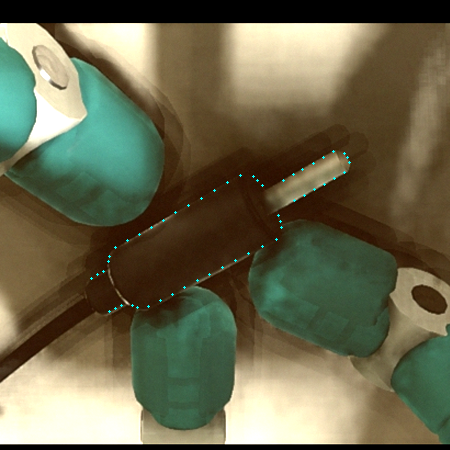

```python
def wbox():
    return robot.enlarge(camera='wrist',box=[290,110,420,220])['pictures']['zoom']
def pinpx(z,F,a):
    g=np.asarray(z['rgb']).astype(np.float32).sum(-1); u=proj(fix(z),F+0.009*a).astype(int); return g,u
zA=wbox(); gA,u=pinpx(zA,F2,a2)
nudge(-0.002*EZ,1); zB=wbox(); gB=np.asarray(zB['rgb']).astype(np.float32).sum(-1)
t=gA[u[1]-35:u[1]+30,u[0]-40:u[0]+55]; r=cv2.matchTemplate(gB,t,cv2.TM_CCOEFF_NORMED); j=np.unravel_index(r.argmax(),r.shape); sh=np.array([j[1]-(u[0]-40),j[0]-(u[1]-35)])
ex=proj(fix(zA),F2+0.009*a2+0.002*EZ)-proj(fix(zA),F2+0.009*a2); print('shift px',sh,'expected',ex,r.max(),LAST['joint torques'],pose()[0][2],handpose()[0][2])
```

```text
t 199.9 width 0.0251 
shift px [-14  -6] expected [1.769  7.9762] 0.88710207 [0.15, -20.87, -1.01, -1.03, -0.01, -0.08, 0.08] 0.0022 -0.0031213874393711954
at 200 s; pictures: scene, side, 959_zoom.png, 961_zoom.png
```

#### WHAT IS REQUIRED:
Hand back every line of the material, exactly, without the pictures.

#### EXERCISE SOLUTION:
```python
def wbox():
    return robot.enlarge(camera='wrist',box=[290,110,420,220])['pictures']['zoom']
def pinpx(z,F,a):
    g=np.asarray(z['rgb']).astype(np.float32).sum(-1); u=proj(fix(z),F+0.009*a).astype(int); return g,u
zA=wbox(); gA,u=pinpx(zA,F2,a2)
nudge(-0.002*EZ,1); zB=wbox(); gB=np.asarray(zB['rgb']).astype(np.float32).sum(-1)
t=gA[u[1]-35:u[1]+30,u[0]-40:u[0]+55]; r=cv2.matchTemplate(gB,t,cv2.TM_CCOEFF_NORMED); j=np.unravel_index(r.argmax(),r.shape); sh=np.array([j[1]-(u[0]-40),j[0]-(u[1]-35)])
ex=proj(fix(zA),F2+0.009*a2+0.002*EZ)-proj(fix(zA),F2+0.009*a2); print('shift px',sh,'expected',ex,r.max(),LAST['joint torques'],pose()[0][2],handpose()[0][2])
```

```text
t 199.9 width 0.0251 
shift px [-14  -6] expected [1.769  7.9762] 0.88710207 [0.15, -20.87, -1.01, -1.03, -0.01, -0.08, 0.08] 0.0022 -0.0031213874393711954
at 200 s; pictures: scene, side, 959_zoom.png, 961_zoom.png
```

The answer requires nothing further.